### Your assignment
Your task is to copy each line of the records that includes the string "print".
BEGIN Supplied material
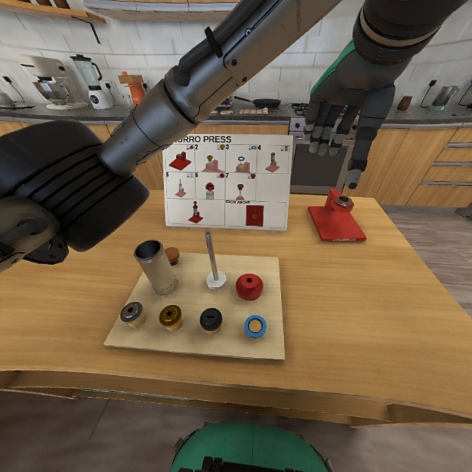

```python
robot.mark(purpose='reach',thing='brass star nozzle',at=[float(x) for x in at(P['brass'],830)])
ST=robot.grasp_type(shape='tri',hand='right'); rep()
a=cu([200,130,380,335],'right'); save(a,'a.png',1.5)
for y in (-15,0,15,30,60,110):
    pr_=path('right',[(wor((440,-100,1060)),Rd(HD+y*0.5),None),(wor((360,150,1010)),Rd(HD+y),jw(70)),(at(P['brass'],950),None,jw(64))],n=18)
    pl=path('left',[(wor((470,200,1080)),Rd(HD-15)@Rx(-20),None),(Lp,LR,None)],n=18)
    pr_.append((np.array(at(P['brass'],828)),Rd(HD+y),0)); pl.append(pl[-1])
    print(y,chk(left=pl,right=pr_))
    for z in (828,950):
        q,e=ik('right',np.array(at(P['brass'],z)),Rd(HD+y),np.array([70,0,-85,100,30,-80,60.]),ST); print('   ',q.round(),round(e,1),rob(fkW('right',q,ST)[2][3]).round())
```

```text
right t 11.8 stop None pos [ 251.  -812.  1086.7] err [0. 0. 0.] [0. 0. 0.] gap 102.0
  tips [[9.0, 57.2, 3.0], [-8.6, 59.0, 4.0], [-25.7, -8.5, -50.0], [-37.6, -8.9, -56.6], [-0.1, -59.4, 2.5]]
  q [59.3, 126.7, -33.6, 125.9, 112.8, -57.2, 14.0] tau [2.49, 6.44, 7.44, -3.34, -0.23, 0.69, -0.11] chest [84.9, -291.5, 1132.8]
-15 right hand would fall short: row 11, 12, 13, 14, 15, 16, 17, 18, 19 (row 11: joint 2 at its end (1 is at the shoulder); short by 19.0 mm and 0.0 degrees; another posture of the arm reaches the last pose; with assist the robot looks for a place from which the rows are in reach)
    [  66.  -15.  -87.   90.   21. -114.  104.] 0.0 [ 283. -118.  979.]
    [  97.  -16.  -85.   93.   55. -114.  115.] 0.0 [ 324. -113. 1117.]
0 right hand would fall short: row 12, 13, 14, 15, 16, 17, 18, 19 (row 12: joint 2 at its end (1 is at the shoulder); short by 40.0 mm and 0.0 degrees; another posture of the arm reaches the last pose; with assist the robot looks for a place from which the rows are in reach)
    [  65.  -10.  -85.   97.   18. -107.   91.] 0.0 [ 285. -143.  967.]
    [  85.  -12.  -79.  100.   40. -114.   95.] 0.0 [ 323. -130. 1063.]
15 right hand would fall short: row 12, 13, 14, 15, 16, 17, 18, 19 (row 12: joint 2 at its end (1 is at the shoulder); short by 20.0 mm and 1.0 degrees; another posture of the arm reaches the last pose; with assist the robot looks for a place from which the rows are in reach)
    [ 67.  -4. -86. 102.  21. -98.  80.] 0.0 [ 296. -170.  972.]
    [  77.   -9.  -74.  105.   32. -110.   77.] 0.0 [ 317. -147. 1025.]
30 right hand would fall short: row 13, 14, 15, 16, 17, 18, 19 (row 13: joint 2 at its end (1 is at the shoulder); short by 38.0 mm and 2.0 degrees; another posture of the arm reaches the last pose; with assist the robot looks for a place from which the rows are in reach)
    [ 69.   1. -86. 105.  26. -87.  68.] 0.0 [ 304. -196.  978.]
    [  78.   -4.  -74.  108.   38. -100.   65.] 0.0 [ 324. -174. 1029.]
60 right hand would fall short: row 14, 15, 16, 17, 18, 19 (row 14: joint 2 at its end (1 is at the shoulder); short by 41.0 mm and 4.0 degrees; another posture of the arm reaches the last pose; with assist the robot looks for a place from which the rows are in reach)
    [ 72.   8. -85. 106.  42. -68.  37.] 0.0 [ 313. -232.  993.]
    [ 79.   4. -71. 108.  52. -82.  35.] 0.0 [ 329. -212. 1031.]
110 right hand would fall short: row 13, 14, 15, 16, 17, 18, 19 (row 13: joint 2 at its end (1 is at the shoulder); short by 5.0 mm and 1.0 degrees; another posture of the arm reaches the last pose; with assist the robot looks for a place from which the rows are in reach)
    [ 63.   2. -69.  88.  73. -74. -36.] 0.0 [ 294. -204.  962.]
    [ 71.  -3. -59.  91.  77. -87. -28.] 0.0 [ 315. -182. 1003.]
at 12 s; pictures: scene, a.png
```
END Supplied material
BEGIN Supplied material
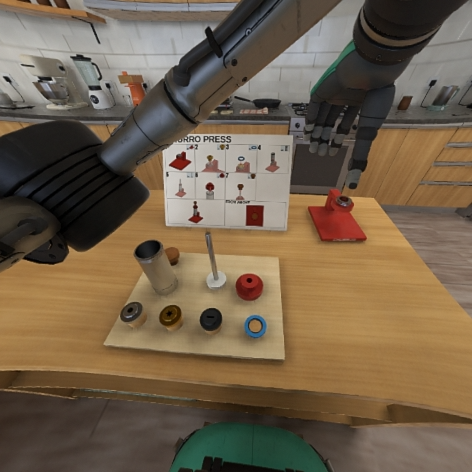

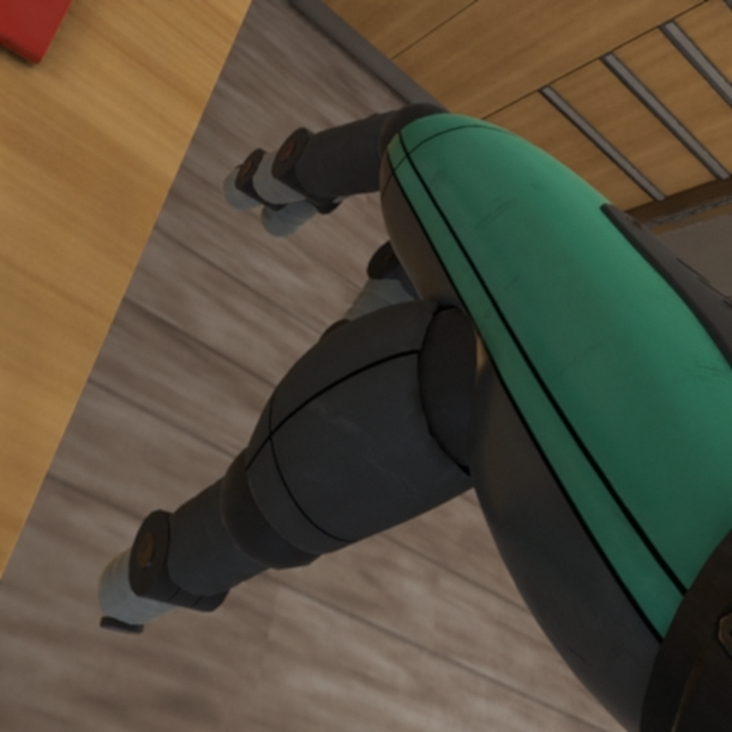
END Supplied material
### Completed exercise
    print(y,chk(left=pl,right=pr_))
        q,e=ik('right',np.array(at(P['brass'],z)),Rd(HD+y),np.array([70,0,-85,100,30,-80,60.]),ST); print('   ',q.round(),round(e,1),rob(fkW('right',q,ST)[2][3]).round())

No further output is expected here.